A currency is useful as both a medium of exchange and a store of value
The volatility is preventing bitcoin from being a reliable store of value (depending on how you look at it), but it is still an amazing medium of exchange.
When it crashes, it will crash down to zero. The only worth of Bitcoin is that you may still find a greater fool than yourself who is willing to buy it, in turn hoping for an even greater fool.
So lets say hypothetically a giant gold meteor hits earth and now gold is more common than iron. All the people who held gold as a store of value just lost that value. The planet as a whole is better off because now we can make sold gold hdmi cables for everyone. Gold's utility is huge now, and it's value didn't drop to zero. It's just just $300/ton rather than $40million/ton. As a person who owned a lot of gold you are really no better off than the bitcoin owner who's bitcoins dropped to literally zero.
So you think there is no inherent value in a bitcoin. I agree with you. Where I think we differ, is that you seem to think that other currencies are fundamentally any different in that regard.

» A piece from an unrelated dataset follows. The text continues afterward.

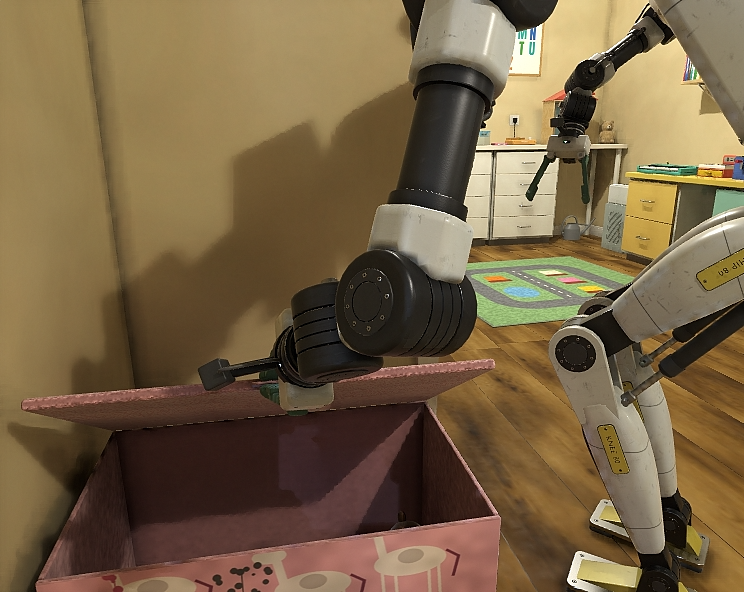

I mine Monero with a bunch of computers in my shop that were not doing much else. A couple of fileservers, an email/web server, nextcloud on one, another for downloading, one more as a VM host. None of them had much of a load.
Since I started doing this last February, I've upgraded all these computers to near their max (new CPU's / RAM), and added a couple of fairly high-end video cards to each. These upgrades were completely paid for by what I've been mining. Currently it still isn't quite enough to heat my shop so I will be adding a few more. This means I'm not using any more power right now that what I would have been using with my shop's heaters (at least in winter).
Spending Monero for me means using a coin exchange to get it into my Coinbase account as bitcoin, then I head over to newegg and spend it (they accept bitcoin). Overall I've bought over $11,000 in gear this way, tax free as it was never converted to USD.
I look at bitcoins the same as I do iPhones - they're not worth nearly what they cost, but lots of idiots just want them anyway and they don't care how much they have to spend to get them. Non-miners buying bitcoin as an investment are the ones driving the price up. Some of these people will exchange their coins in time to make a profit, but probably not many. The exchange price will continue to increase until the buyers of bitcoin (not the miners) start to exchange their coins for cash or goods at a large enough rate, then it will plummet quickly. I don't feel like this will happen for quite some time.
Nevertheless, I'm just heating my shop so whatever happens I'm not out anything really.
I do not belong to the church of the lowercase 'i'
A. Gold is valuable.
B. Gold is useful for some things for which there is no good substitute.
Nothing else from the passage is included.